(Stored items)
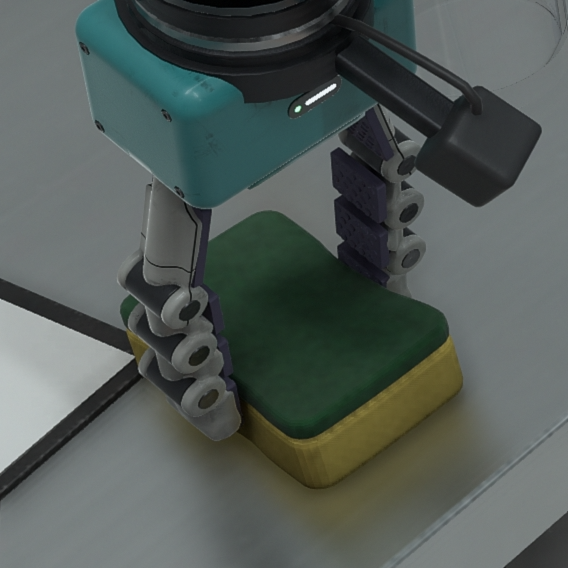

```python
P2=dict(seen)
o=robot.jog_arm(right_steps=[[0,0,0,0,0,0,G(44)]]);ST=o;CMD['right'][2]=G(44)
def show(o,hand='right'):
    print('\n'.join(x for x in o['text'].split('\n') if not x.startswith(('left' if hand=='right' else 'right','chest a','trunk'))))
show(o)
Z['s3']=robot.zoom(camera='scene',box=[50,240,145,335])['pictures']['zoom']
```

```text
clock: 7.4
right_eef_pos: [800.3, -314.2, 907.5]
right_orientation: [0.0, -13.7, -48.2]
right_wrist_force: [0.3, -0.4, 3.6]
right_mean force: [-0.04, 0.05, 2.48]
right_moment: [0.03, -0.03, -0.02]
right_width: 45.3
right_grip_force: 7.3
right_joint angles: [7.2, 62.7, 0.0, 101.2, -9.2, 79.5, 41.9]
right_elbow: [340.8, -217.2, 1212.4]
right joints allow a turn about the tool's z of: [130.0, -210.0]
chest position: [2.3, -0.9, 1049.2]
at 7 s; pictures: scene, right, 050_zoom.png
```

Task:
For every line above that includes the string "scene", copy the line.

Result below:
Z['s3']=robot.zoom(camera='scene',box=[50,240,145,335])['pictures']['zoom']
at 7 s; pictures: scene, right, 050_zoom.png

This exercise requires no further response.